7. Двести листов почтовой бумаги с черным окаймлением средней ширины.
8. Сто мемориальных карточек со следующим текстом:
Айви Мей Уотерхаус 10 лет Ушла я в свет, покинув тень, Чтоб цвесть в иных краях. Кто не заплачет в Судный день, Что дольше жил, чем я?
Эту эпитафию выбирала я, потому что маме стало дурно в магазине и ей пришлось выйти на свежий воздух. Продавец сказал, что эта эпитафия для младенца, а не девочки возраста Айви Мей, но я думаю, эпитафия очень миленькая, в особенности фраза «Чтоб цвесть в иных краях», и я настояла, чтобы она осталась.
Я бы целый день могла провести у «Джейса» — это так утешительно находиться в магазине, целиком посвященном тому, что ты в данный момент переживаешь.
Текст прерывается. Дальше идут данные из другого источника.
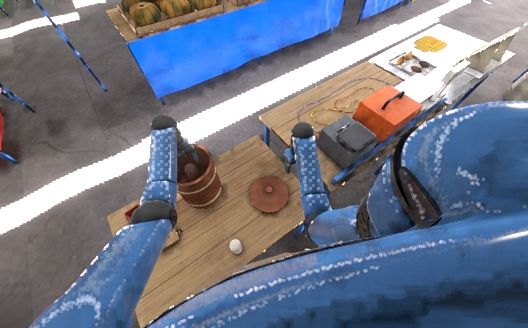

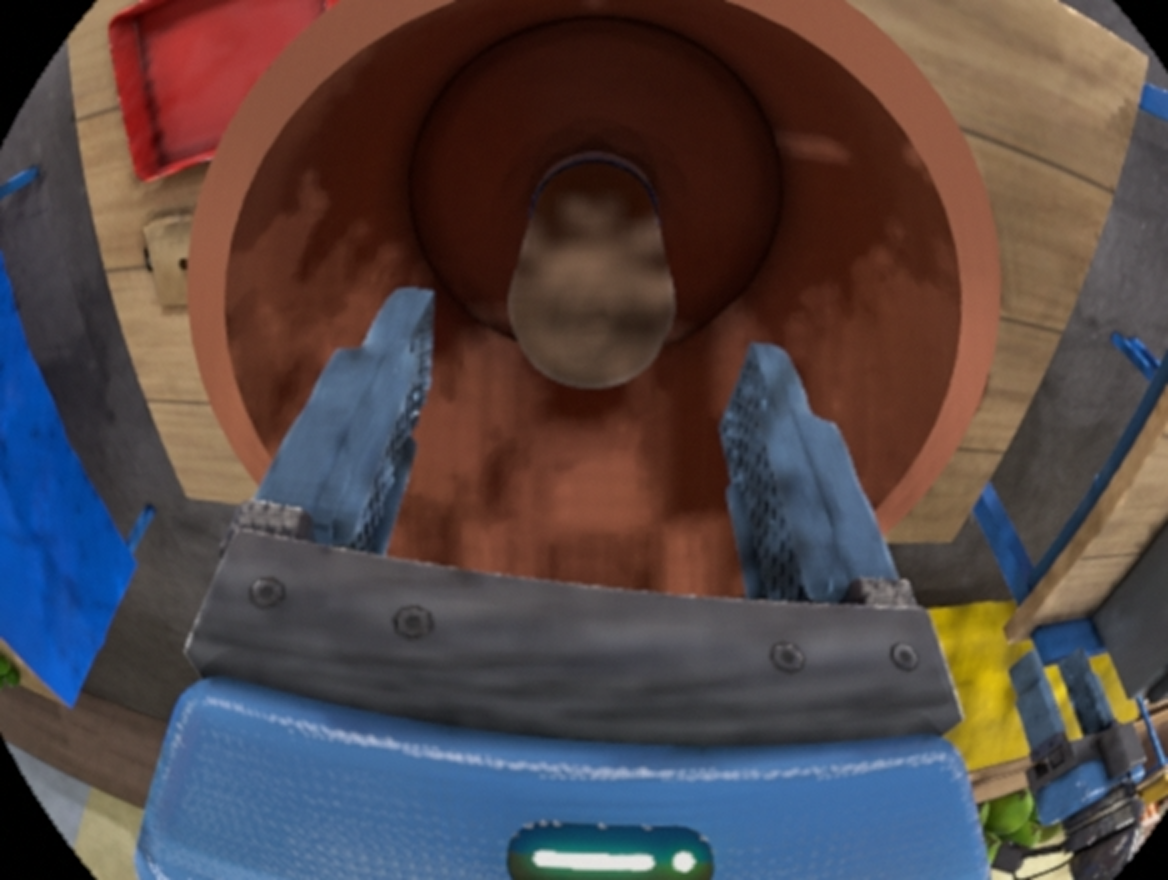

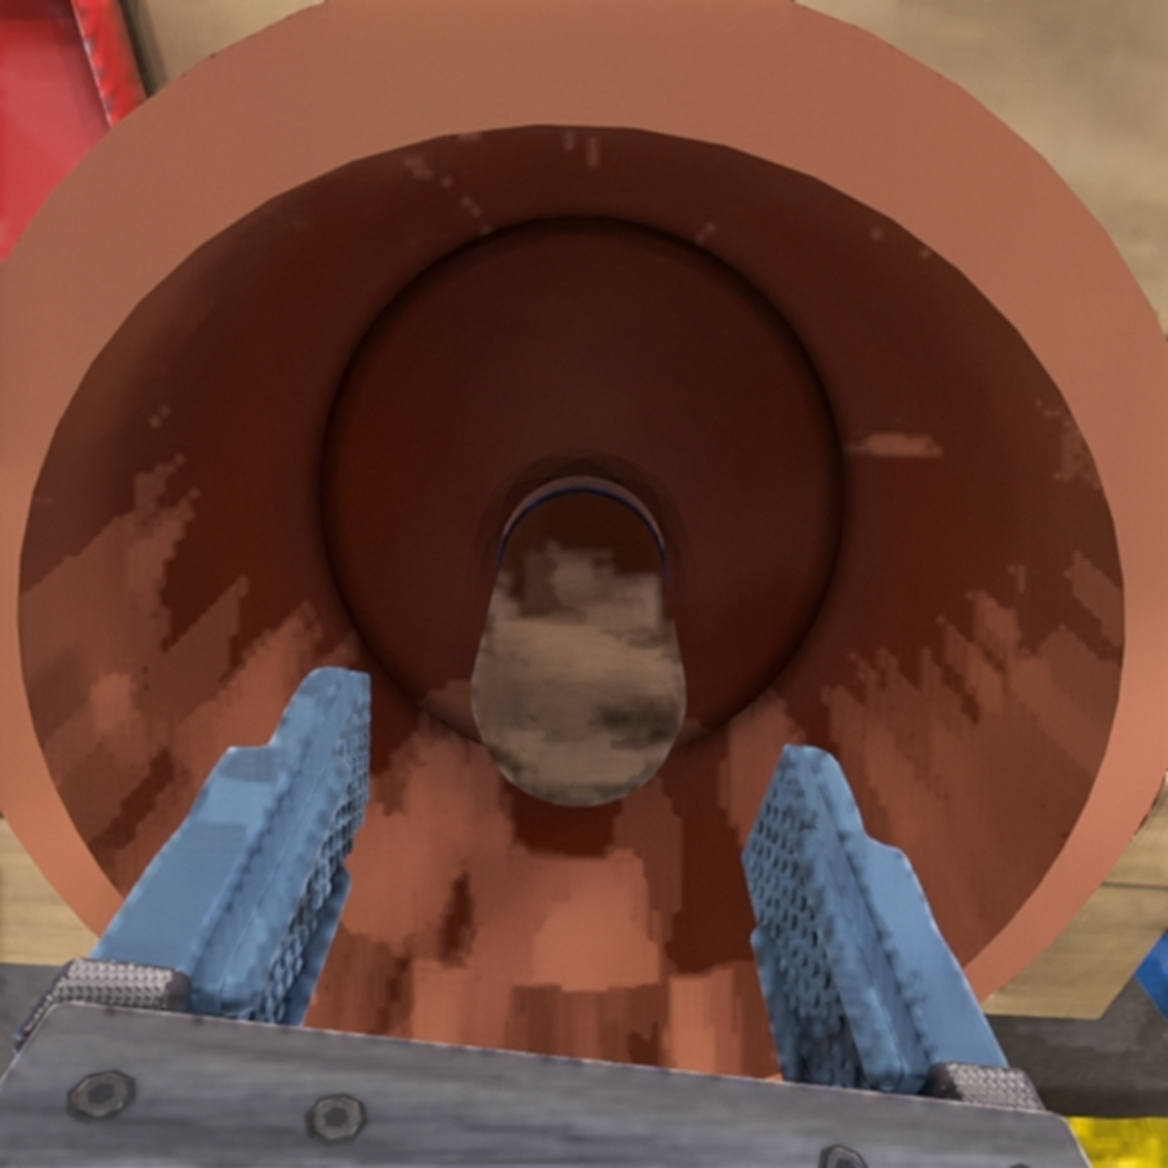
Но мама не хотела оставаться там ни одной лишней минуты и говорила со мной тоном, не терпящим возражений. Уж не знаю, что мне с ней делать, она такая бледная, бедняжка, почти не разговаривает — разве что когда хочет возразить. Большую часть времени она проводит у себя в комнате, лежит в кровати, как больная. Она редко выходит к визитерам, а потому их прием ложится на мои плечи — я разливаю чай, прошу Элизабет принести еще печенья и лепешек. Сегодня прибыло столько двоюродной родни, что у нас кончились все припасы и мне пришлось послать Элизабет к булочнику. Самой мне ничто в горло не лезет, разве что кусочек хлеба с коринкой — королевский врач рекомендует его для поддержания сил.
Я пыталась отвлечь маму письмами с выражениями соболезнований, что мы получили, но она, похоже, их не читает. Мне приходится отвечать на них самой, так как если оставить их на маму, то, боюсь, она просто о них забудет, а задерживать ответы неприлично.
Люди пишут об Айви Мей удивительные вещи — каким ангелочком она была, какой идеальной дочкой и истинной опорой для матери, как это трагично для нас, как нам будет ее не хватать. Мне даже иногда хочется в ответном письме спросить, уж не решили ли они, что это я умерла. Но вместо этого я просто крупными, четкими буквами подписываю письмо своим именем, чтобы не оставалось никаких сомнений.